Participants were followed for 96 weeks and the primary endpoint was continued viral suppression (HIV RNA <50 copies/ml) at 48 weeks.


  • At week 48 most people in both arms maintained undetectable viral load -- 94% in the TAF/FTC group and 93% in the TDF/FTC group -- demonstrating the non-inferiority of the TAF-containing combination.
  • The likelihood of continued viral suppression did not vary significantly according to age, sex, or race/ethnicity.
  • Treatment response was also similar whether patients used a boosted protease inhibitor or an unboosted third agent (92% vs 93%, respectively).
  • Only a small number of participants experienced virological failure (0.3% and 1.5%, respectively).
  • Among the few patients who underwent resistance testing, the emergence of resistance mutations was rare -- a single M184V seen in a TAF/FTC recipient with poor adherence.
  • Treatment was generally safe and well-tolerated.
  • 6% of patients in each arm discontinued the study for any reason.
  • Drug-related serious adverse events were rare, with none occurring in more than 1 patient, and few people discontinued treatment due to adverse events (7 vs 3, respectively).

Kidney Function

  • Kidney function improved in people who switched to TAF/FTC.
  • Median eGFR improved by +8.4 mL/min in the TAF/FTC group and by +2.8 mL/ min in the TDF/FTC group, a statistically significant difference.
  • Proteinuria (protein in the urine) and other renal biomarker improved in the TAF/FTC group, but worsened in the TDF/FTC group.
  • A few people had glycosuria (sugar in the urine), but most were diabetic and this was not considered related to kidney damage.
  • There were no cases of proximal renal tubulopathy or Fanconi syndrome (serious kidney damage) in either group.

Bone Density

  • Bone mineral density also improved in people who switched to TAF/FTC.
  • Bone density rose by +1.1% at the hip and by +1.5% at the spine in the TAF/FTC arm, while falling by -0.2 at both sites in the TDF/FTC arm; these differences were also significant.
  • More people who switched saw at least a 3% improvement in bone density over 48 weeks: 17% and 30% at the hip and spine in the TAF/FTC arm compared to 9% and 14% in the TDF/FTC group.
  • Gallant said that while these bone density changes are relatively small, they could have more clinical significance in older patients already experiencing bone loss.

Lipid Levels

  • Tenofovir is known to lower blood lipids, and because it reaches lower levels in the blood this effect is not as great with TAF.
  • People taking TAF/FTC had higher total cholesterol, LDL, and triglyceride levels than those on TDF/FTC and their total-to-HDL ratio rose slightly.
  • However, there was no difference in the proportion who started lipid-lowering therapy (4%).
  • Gallant said the clinical significance of these small differences is "questionable."

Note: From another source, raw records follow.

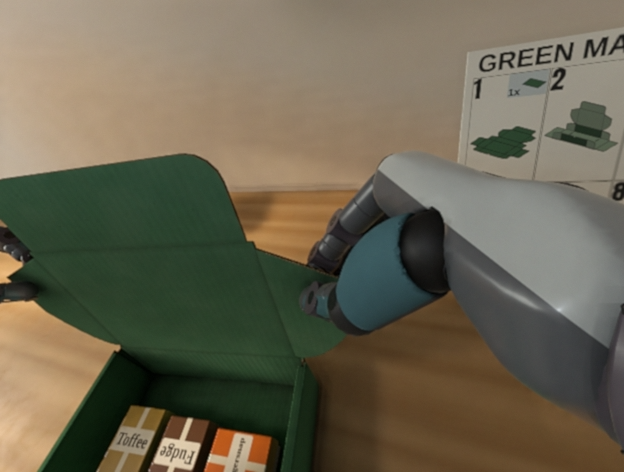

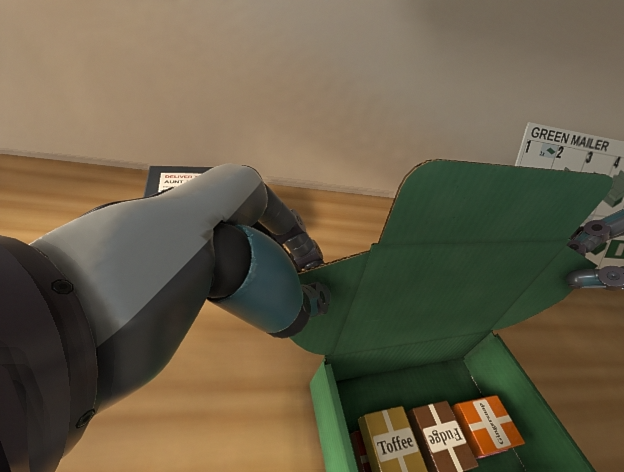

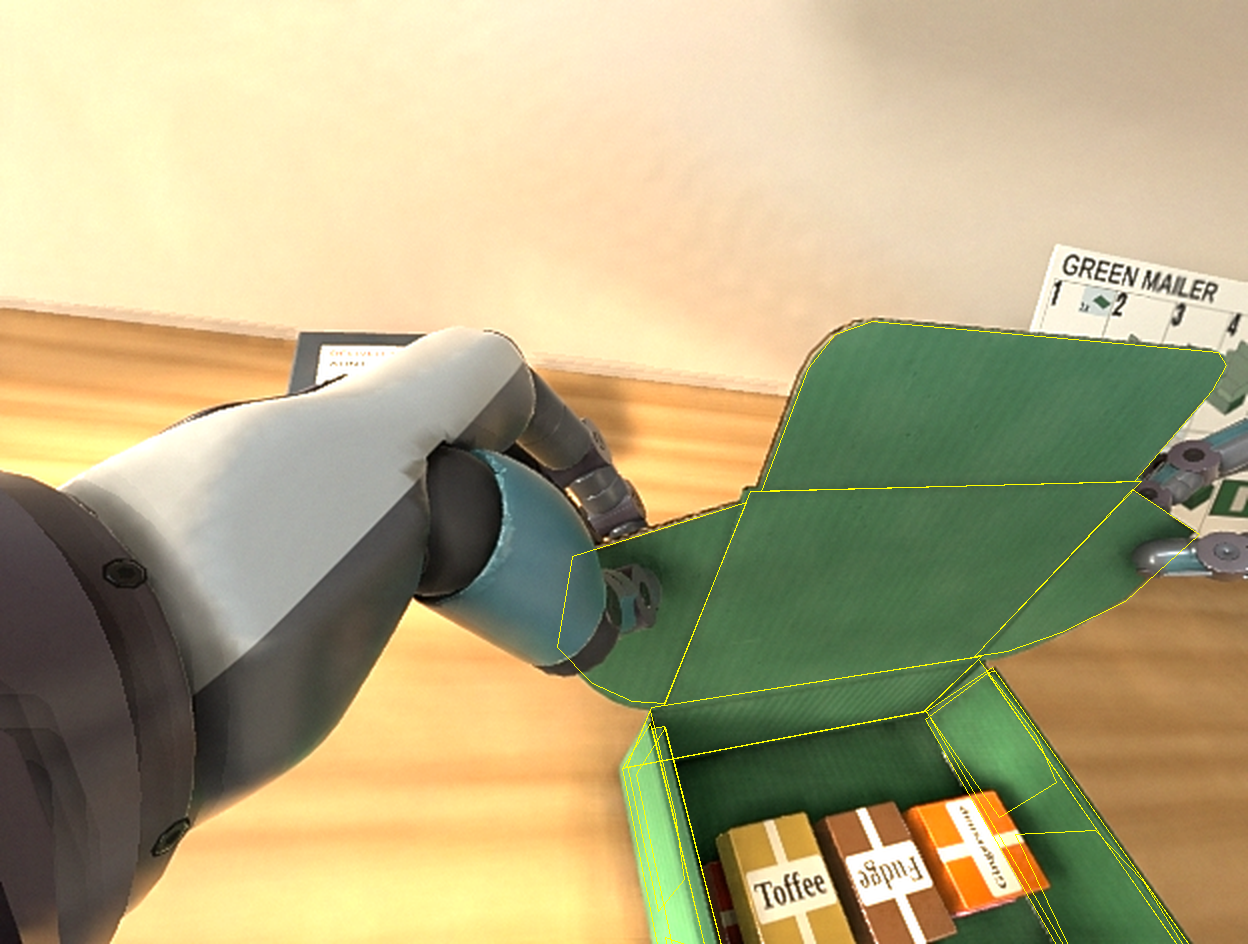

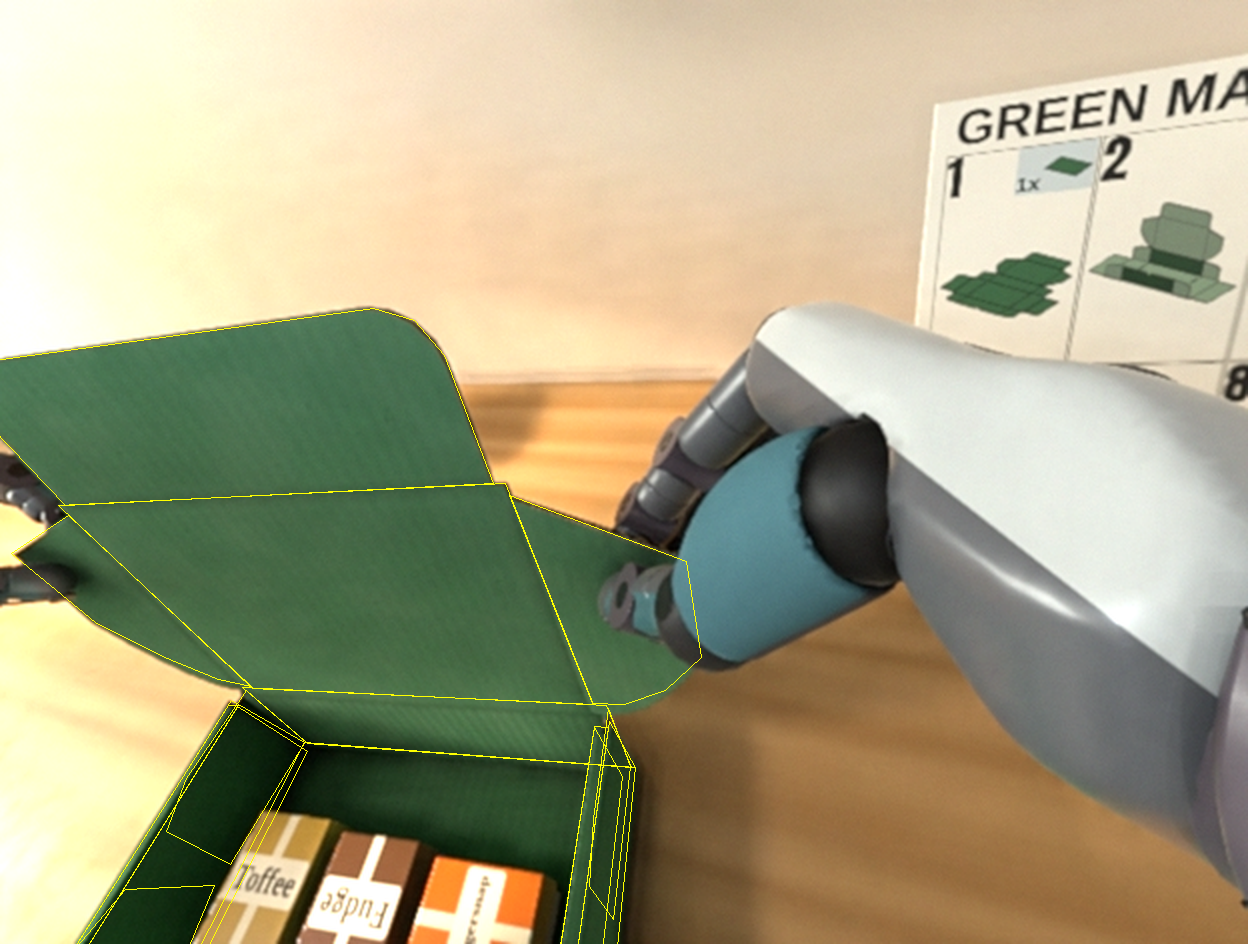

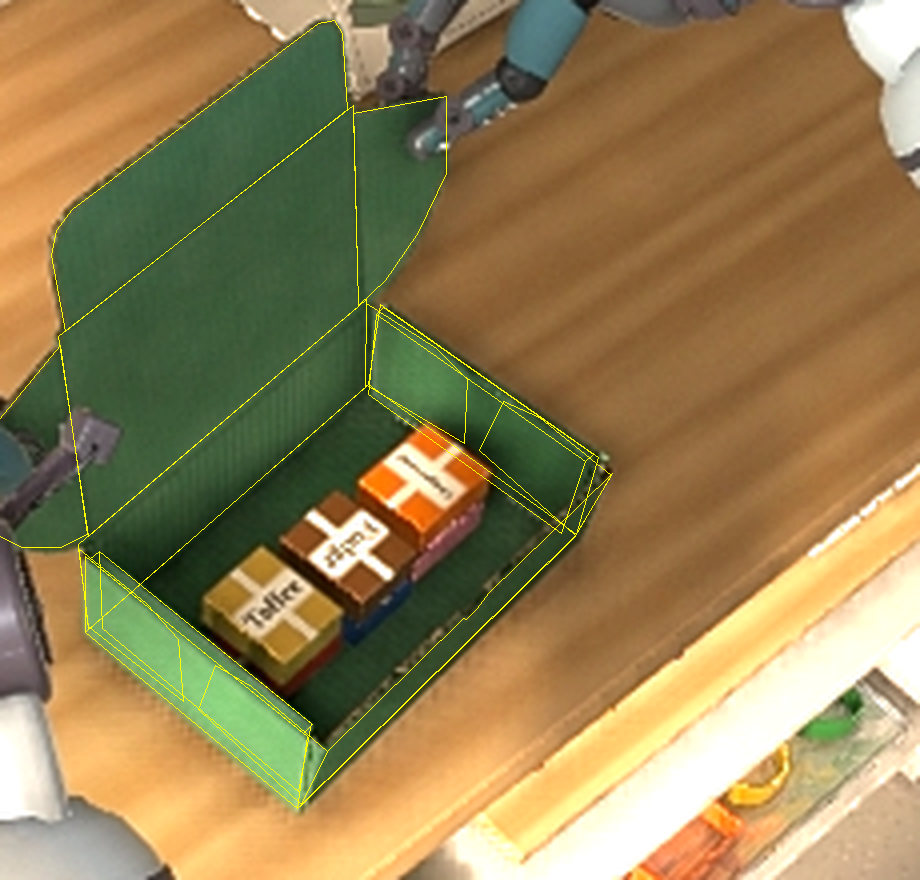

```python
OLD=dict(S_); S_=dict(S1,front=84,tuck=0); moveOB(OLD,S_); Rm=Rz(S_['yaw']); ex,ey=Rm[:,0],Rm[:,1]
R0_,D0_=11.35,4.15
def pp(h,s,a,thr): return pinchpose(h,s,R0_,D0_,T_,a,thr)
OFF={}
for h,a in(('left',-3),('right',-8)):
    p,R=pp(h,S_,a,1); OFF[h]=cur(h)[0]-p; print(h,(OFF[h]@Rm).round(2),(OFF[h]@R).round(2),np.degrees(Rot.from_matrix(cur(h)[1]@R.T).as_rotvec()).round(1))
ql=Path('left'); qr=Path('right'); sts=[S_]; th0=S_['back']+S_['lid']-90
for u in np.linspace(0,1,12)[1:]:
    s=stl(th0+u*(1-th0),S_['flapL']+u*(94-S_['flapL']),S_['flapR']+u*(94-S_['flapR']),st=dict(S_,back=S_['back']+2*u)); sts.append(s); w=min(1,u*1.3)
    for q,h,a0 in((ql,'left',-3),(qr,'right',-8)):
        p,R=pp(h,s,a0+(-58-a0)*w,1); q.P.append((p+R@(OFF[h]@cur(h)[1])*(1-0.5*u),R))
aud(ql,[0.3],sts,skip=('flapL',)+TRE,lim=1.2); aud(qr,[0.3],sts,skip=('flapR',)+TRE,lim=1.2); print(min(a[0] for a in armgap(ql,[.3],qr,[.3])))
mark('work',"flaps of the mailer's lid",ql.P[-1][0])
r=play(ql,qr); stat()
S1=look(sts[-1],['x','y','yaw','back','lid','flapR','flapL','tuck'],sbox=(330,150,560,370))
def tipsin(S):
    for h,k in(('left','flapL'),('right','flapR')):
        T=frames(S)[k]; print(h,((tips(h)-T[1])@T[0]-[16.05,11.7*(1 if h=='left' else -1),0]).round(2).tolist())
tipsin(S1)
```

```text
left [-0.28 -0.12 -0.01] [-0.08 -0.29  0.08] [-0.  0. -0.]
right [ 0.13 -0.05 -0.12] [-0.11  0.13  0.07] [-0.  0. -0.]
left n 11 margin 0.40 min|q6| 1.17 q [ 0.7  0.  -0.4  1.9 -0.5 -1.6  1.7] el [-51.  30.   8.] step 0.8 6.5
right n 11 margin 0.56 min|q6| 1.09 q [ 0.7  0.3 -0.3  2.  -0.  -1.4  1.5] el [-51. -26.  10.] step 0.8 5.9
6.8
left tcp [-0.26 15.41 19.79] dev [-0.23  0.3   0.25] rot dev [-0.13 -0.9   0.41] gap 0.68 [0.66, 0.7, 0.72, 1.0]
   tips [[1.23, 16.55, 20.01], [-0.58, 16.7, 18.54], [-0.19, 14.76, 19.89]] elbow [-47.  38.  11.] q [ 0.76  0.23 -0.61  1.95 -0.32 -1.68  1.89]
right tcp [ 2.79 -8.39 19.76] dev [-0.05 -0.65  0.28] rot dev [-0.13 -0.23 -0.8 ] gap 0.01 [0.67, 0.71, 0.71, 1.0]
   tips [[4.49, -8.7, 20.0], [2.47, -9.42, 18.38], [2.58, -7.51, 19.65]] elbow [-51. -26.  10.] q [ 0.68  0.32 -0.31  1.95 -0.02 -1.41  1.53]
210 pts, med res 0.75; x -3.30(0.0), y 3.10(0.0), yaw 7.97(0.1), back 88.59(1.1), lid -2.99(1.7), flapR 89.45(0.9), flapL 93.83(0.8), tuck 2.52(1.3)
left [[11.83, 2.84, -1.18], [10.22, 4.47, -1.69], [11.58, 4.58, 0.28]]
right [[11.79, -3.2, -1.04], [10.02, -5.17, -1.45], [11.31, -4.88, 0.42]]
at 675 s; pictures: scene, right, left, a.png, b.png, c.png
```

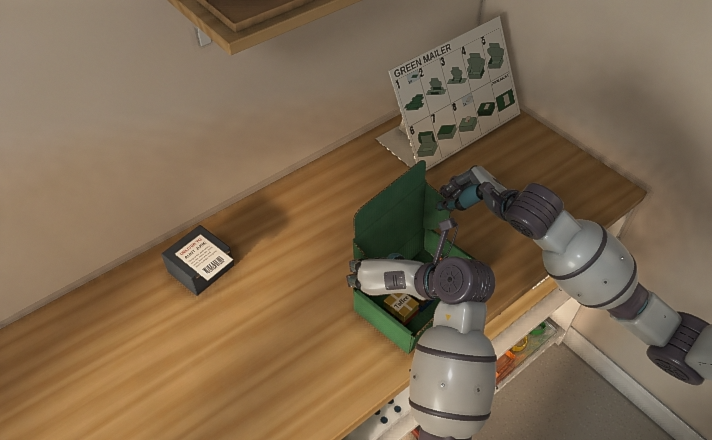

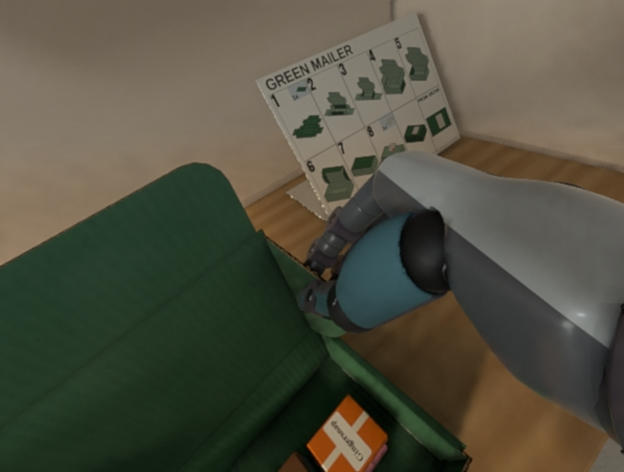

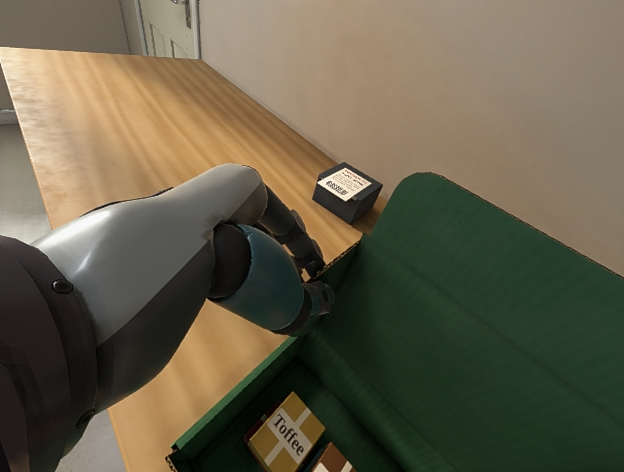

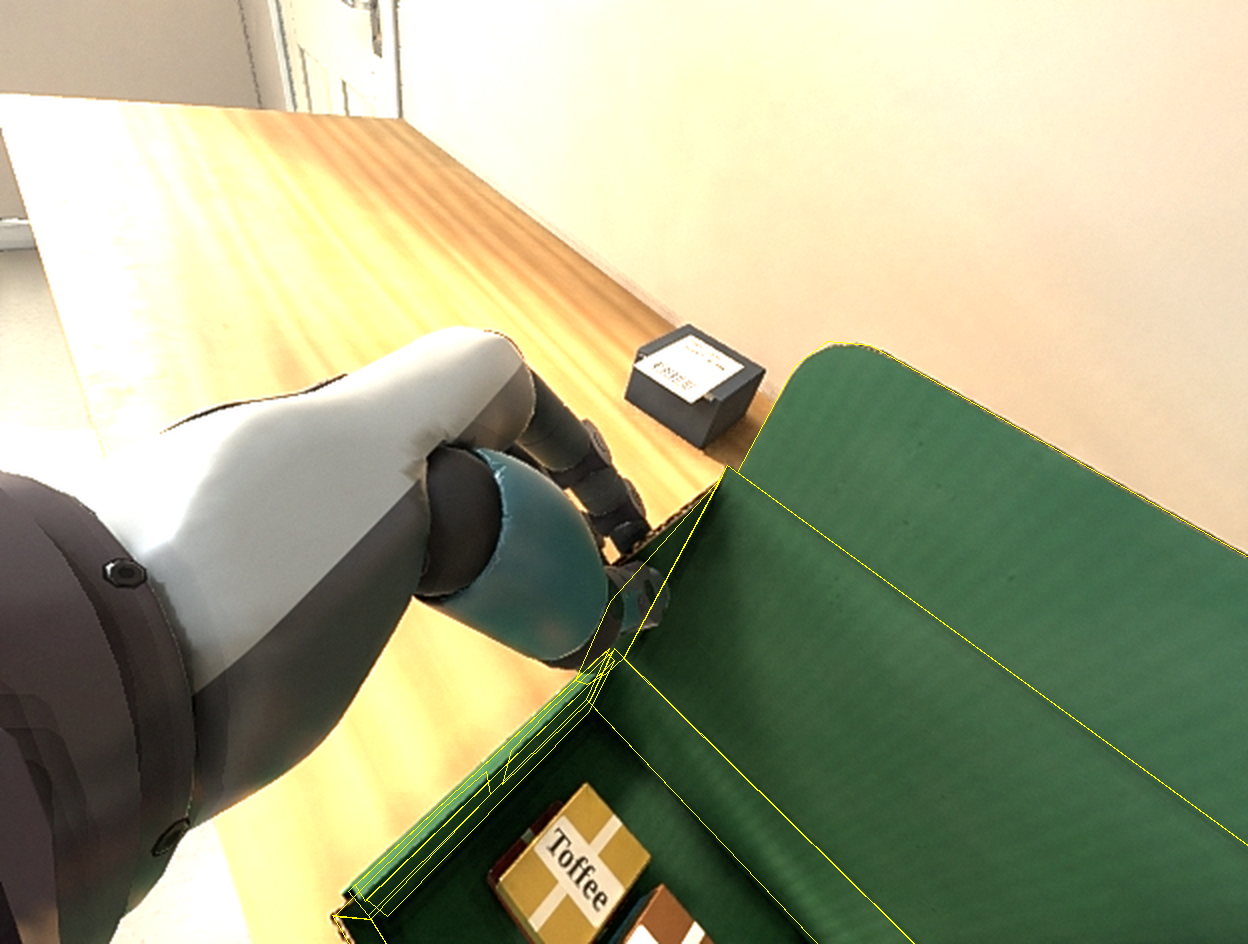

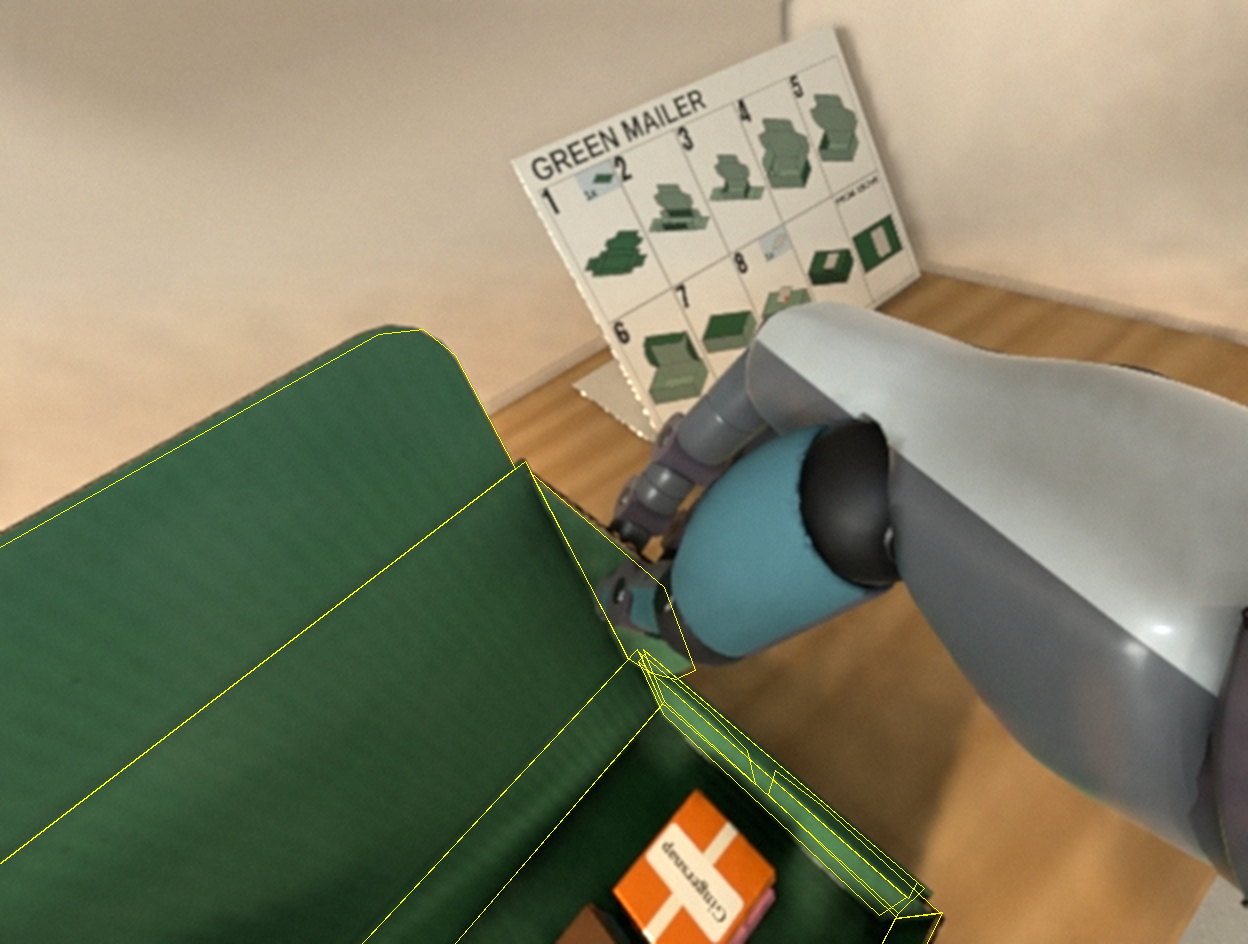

"[TAF/FTC] was non-inferior to [TDF/FTC] in maintaining virologic suppression in combination with a variety of third agents" and showed "significant improvements in multiple measures of renal and bone safety after switching from [TDF/FTC] to [TAF/FTC]," the researchers concluded. "These data support that [TAF/FTC] is an important NRTI backbone for antiretroviral treatment with safety benefits over [TDF/FTC]."

Gilead is developing 2 other TAF-containing single-tablet regimens, one with the NNRTI rilpivirine and the other with the HIV protease inhibitor darunavir. Stand-alone TAF is being studied as a treatment for hepatitis B. The company is also studying TAF in combination with GS-9883, an experimental integrase inhibitor that does not require boosting.

Given the kidney and bone benefits of TAF/FTC, some have suggested that it could potentially be a good alternative to Truvada for PrEP, but lower tenofovir levels in body tissues might be a concern. Data from animal and early human studies of TAF for HIV prevention are being presented this week at CROI. Investigators for these studies stress that TAF should not be used as PrEP until clinical trials are complete.



JE Gallant, E Daar, F Raffi, et al. Switching Tenofovir DF to Tenofovir Alafenamide in Virologically Suppressed Adults. Conference on Retroviruses and Opportunistic Infections. Boston, February 22-25, 2016. Abstract 29.